Options dwindle for Gaza pullout resisters
KFAR MAIMON, Israel - Options were running out today for thousands of Gaza pullout opponents stranded in a shrinking protest camp in southern Israel and blocked by security forces from marching to the coastal strip to reinforce Jewish settlers there.
With the standoff in its third day, conflicting statements from pullout resisters reflected a wide discrepancy between the rhetoric of resolve and the practical fact that security forces, not settlers, were calling the shots.
Settler leaders were urging supporters to start marching toward Gaza, while at the same time acknowledging that flooding Gaza with protesters to tie up evacuation forces wasn't an option.
Twenty thousand soldiers and police mobilized in southern Israel on Monday to prevent pullout opponents from defying a military ban on entering Gaza to reinforce the 8,500 settlers there who have vowed to resist the evacuation next month.
Between 7,000 and 10,000 protesters were camped out in the Kfar Maimon farming village near Gaza this morning after spending two days and two nights in suffocating heat, according to an estimate by Nissim Shaham, commander of the Negev Desert police district.
Settler leaders issued a call for reinforcements today and said the march toward the main settlement bloc of Gush Katif would resume that evening.
"We are on our way to Gush Katif," Pinchas Wallerstein told The Associated Press. "It will take as long as it takes. We don't condone the use of violence against police and soldiers ... but we have patience and we will wait and wait and wait."
Dozens of newcomers walked several miles to bypass police roadblocks set up to prevent protesters from reaching the area.
Eliada Yisrael, 49, reached Kfar Maimon on Tuesday from his settlement home in the Golan Heights, a plateau Israel captured from Syria in the 1967 Mideast war.
"The atmosphere here is good.

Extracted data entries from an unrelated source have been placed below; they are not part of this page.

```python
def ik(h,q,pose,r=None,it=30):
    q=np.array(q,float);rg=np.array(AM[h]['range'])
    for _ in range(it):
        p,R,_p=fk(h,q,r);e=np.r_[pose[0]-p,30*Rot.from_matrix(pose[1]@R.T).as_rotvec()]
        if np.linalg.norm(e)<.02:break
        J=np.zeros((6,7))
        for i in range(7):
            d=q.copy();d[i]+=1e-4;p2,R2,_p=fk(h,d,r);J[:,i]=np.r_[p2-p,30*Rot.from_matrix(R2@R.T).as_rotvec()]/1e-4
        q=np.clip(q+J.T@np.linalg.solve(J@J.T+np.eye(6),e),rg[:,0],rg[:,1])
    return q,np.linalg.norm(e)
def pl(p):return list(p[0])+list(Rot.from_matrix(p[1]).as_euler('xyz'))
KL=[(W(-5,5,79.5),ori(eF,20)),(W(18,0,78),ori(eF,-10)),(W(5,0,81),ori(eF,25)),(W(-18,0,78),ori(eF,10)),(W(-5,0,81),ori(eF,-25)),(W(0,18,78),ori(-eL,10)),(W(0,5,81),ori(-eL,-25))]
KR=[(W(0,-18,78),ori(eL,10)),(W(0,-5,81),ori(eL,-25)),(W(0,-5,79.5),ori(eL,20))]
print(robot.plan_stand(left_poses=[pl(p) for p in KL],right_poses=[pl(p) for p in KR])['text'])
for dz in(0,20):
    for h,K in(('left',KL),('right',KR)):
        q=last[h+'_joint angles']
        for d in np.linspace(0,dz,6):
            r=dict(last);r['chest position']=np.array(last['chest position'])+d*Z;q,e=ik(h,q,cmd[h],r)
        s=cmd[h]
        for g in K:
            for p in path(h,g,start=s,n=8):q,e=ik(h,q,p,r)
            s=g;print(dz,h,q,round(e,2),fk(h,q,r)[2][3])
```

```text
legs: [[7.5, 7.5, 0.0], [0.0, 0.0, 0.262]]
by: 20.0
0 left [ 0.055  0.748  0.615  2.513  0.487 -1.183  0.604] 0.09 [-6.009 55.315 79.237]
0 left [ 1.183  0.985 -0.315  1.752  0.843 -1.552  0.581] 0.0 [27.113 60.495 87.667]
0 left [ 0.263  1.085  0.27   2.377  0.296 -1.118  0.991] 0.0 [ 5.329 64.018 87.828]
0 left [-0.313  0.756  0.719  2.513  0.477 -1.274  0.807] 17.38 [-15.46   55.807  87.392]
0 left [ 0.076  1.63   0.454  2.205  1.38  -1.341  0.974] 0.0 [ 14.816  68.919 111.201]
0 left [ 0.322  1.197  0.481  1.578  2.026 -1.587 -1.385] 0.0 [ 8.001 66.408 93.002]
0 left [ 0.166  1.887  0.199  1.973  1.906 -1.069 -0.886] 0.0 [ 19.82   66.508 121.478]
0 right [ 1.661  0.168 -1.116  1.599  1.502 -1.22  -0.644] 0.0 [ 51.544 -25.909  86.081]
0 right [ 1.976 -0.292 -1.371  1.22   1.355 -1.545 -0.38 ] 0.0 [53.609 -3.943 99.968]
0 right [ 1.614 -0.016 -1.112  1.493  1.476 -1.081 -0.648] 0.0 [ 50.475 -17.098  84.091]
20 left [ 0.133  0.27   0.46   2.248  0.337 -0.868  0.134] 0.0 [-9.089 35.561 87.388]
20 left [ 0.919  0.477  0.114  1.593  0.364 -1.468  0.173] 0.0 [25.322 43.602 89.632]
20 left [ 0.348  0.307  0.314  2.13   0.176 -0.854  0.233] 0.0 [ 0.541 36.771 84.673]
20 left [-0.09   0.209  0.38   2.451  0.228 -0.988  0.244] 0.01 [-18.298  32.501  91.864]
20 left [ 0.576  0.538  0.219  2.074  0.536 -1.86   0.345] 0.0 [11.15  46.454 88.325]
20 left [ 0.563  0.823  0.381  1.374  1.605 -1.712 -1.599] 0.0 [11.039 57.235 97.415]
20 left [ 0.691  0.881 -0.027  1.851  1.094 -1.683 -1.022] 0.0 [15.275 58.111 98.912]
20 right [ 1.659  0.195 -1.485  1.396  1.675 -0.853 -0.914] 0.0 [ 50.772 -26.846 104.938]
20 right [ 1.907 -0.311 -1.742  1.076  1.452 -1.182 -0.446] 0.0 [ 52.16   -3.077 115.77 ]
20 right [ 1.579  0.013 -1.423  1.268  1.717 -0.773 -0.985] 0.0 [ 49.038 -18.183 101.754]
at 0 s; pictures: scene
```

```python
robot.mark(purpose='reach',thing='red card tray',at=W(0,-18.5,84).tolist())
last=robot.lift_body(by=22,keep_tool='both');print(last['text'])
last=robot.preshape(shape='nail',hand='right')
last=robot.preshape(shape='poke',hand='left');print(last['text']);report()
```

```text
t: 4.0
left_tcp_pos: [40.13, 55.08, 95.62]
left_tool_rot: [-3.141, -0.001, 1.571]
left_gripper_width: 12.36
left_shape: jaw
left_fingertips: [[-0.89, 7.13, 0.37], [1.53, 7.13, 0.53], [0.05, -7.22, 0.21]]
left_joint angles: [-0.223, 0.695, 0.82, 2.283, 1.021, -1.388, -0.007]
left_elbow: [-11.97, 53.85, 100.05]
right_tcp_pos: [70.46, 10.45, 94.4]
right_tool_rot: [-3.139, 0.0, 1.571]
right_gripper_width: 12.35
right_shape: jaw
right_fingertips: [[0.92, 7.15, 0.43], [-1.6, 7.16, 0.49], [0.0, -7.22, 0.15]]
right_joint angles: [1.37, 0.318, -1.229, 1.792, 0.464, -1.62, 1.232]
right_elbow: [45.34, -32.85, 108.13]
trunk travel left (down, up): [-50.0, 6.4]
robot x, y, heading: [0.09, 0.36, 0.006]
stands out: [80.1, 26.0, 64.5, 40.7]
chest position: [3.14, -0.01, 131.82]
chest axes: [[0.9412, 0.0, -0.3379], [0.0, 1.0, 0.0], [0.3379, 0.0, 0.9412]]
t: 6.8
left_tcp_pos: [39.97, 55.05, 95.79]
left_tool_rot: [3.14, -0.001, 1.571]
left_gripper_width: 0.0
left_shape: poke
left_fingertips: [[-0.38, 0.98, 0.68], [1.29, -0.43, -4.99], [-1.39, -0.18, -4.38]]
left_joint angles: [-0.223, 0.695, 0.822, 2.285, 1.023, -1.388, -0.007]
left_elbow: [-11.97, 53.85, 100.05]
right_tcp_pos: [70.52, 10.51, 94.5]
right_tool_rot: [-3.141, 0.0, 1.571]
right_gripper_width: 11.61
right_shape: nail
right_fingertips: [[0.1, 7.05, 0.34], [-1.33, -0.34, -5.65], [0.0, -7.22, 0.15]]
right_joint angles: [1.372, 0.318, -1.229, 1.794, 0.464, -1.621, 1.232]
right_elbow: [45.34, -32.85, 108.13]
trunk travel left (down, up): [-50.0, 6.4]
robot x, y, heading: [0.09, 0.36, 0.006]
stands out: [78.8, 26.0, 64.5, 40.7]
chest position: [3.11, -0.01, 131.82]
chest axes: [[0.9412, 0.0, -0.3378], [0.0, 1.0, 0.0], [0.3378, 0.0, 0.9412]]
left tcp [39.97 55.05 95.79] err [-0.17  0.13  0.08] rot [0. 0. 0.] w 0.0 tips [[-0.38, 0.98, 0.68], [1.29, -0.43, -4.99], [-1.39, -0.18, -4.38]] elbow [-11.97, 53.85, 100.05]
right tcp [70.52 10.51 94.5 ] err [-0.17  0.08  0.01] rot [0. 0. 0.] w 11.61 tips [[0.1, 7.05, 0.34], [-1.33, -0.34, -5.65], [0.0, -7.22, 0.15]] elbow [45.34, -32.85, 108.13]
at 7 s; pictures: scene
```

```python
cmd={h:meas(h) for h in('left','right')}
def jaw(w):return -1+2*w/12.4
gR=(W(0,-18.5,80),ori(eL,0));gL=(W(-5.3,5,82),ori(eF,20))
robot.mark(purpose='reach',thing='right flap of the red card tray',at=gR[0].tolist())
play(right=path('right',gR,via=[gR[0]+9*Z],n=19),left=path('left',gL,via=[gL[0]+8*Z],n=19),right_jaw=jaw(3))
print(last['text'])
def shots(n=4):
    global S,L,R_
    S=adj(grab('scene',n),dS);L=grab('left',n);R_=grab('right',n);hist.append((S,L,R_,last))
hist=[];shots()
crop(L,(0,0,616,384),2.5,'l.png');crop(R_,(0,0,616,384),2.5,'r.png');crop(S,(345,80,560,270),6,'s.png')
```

People have hope," Yisrael said. "We want this to be legitimate without violent confrontations with the security forces, that's our aim."
But the head of the settlers' umbrella group, Bentsi Lieberman, suggested the crowd would continue to thin significantly. "We will certainly leave a core to continue operational moves," Lieberman said. "The rest will leave to re-energize and go to their Sabbath dinners, and await orders from us so we will be able to see what effective measures to take going forward."
There were other signs the protesters were looking for a way out. Yitzhak Levy, a lawmaker and settler leader, said he had suggested to the protest leadership that they reach an agreement with police to march an additional 5 miles and go home, giving up on the goal of reaching Gaza.
Parliamentary efforts today to derail the evacuation weren't expected to fare well. Lawmakers were scheduled to vote on a proposal to delay the withdrawal, but Prime Minister Ariel Sharon has a clear majority to block the delay.
The upcoming withdrawal has also fueled clashes between Hamas militants and Palestinian leader Mahmoud Abbas' ruling Fatah faction, as the militants vie for control of Gaza ahead of the pullout.